IoT時代、みんなの「ビッグデータ活用」はどこまで進んでいるのか?

IoTとビッグデータ活用は“表裏一体”の関係にある。ビッグデータを分析・活用するための仕組みを整備しなければ、IoTで様々なデータを収集しても価値を生み出すことはできないからだ。では今、ユーザー企業のビッグデータ活用は、どこまで進んでいるのか――。IDC Japanは2017年8月30日、国内企業のビッグデータ/アナリティクス成熟度に関する調査結果を発表した。

IDC Japanが国内企業のビッグデータ/アナリティクス成熟度の調査を行うのは今回が2回目。結論から言うと、国内企業の成熟度は昨年より向上した。

IDCでは「IDC MaturiyScape」という手法を用いてIT環境の導入状況を評価しているが、昨年はステージ2の「限定的導入」の段階にある企業が50.0%で最多だった。

しかし今年は、ステージ3の「標準基盤化」の段階にある企業が53.3%と最も多くなった。

国内企業のビッグデータ/アナリティクス成熟度
国内企業のビッグデータ/アナリティクス成熟度

ステージ2は、プロジェクト単位の予算により、部署レベルでの活用が行われている段階を示している。これに対して、ステージ3とは、ビジネスユニットレベルでの予算と組織による継続的活用体制が整備された段階のこと。

IoTやAIを活用したデジタルトランスフォーメーションの基盤として、ビッグデータ/アナリティクスに注目が集まる中、国内企業のビッグデータ活用は確実に進んでいることが分かる。

ビッグデータ活用の全社展開に4つの課題ただ一方で課題も浮き彫りになった。

「ステージ4以上に移行したユーザー企業はあまりいなかった。ビジネスユニット、部署レベルでビッグデータを活用しているのが日本の特徴」とIDC Japan マーケットアナリストの草地慎太郎氏は指摘した。

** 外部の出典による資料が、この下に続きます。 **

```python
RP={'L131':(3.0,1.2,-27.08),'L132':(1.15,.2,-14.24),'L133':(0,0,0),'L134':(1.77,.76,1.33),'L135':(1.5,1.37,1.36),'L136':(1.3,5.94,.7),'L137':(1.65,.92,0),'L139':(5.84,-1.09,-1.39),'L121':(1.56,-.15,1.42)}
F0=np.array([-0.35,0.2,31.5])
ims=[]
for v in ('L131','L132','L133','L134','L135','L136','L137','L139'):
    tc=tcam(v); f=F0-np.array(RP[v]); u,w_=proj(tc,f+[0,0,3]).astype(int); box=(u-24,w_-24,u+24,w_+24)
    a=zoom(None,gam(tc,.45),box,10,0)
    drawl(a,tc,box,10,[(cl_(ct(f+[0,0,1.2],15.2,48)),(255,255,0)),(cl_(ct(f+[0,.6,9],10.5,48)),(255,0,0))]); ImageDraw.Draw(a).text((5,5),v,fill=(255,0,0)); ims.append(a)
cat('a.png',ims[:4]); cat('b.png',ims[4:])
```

ステージ4は部門をまたがった、ステージ5は全社的なビッグデータ活用が実現できている段階だ。ステージ4の国内企業は昨年比1.0ポイント増の11.3%、ステージ5は同1.8ポイント減の0.8%とほぼ横ばいだった。

なぜ、日本企業はステージ4以上に移行できていないのか。草地氏によれば、その理由は大きく4つあるという。

日本企業のビッグデータ活用を阻む4つの課題
日本企業のビッグデータ活用を阻む4つの課題

1つめは人材の不足である。データサイエンティストを10名以上雇用している企業は14.8%。25.1%は1人も雇用できていない。

2つめは組織間の壁だ。部門をまたがった、あるいは全社的なビッグデータ活用を推進するためには、そのための専任組織が必要になるが、今回の調査でデータアナリティクスを推進するための専任組織があると答えた企業は、22.1%にとどまった。

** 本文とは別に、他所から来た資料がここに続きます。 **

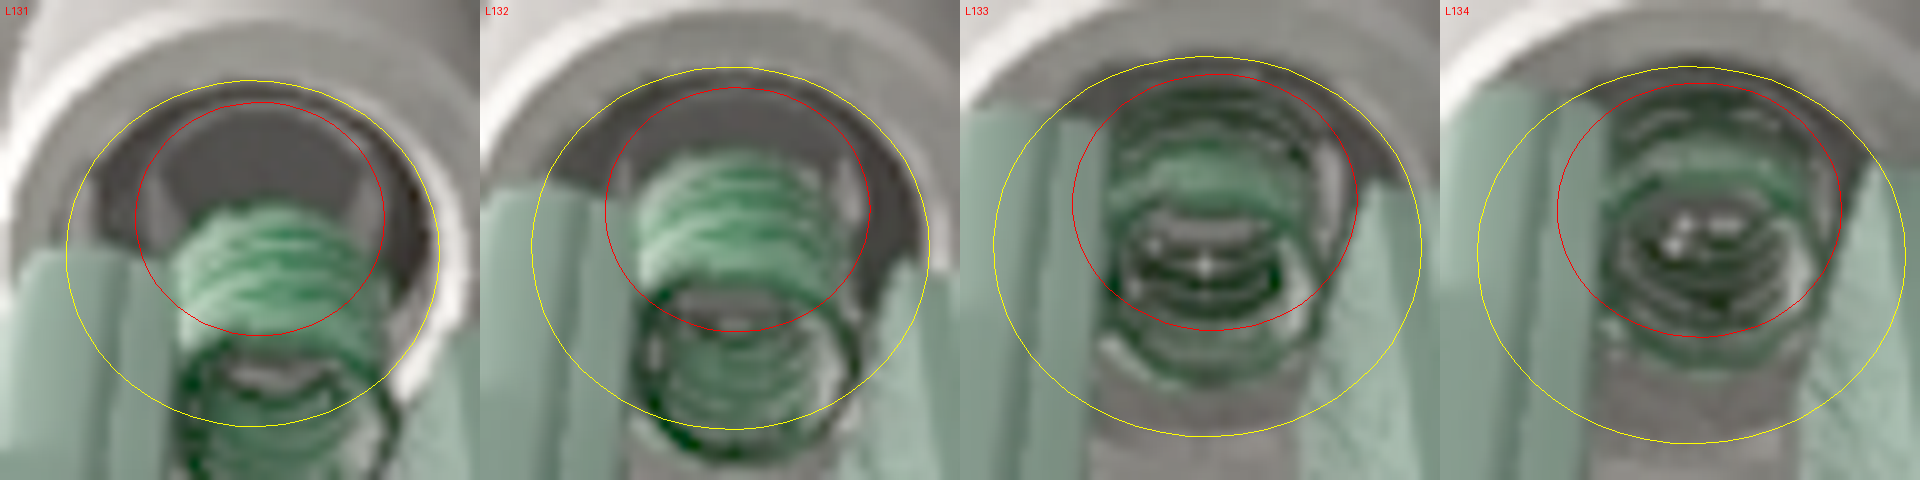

「最近、『CDO(チーフ・データ・オフィサー)を設けた』『データアナリティクスのための専任組織を設けたというニュースをよく見る。しかし、そうした企業は、非常に規模が大きく、恵まれたリソースを持った企業が多いという印象だ」(草地氏)

実際、今回の調査でも、売上5000億円以上の大企業は、39.6%が専任組織をすでに設けており、全体平均を大きく上回っている。

部門間の壁を越えるためには権限も重要だが、この点でも課題がある。データアナリティクスの責任者について聞いた質問では、課長~本部長クラスとの回答が6割以上を占めた。

3つめの課題は不十分な予算だ。データアナリティクスへの投資は増加傾向にあるものの、まだまだ足りていない。

そして4つめの課題は、システム・データの断絶である。データの整合性や品質、システム間の連携などにおける課題のことだ。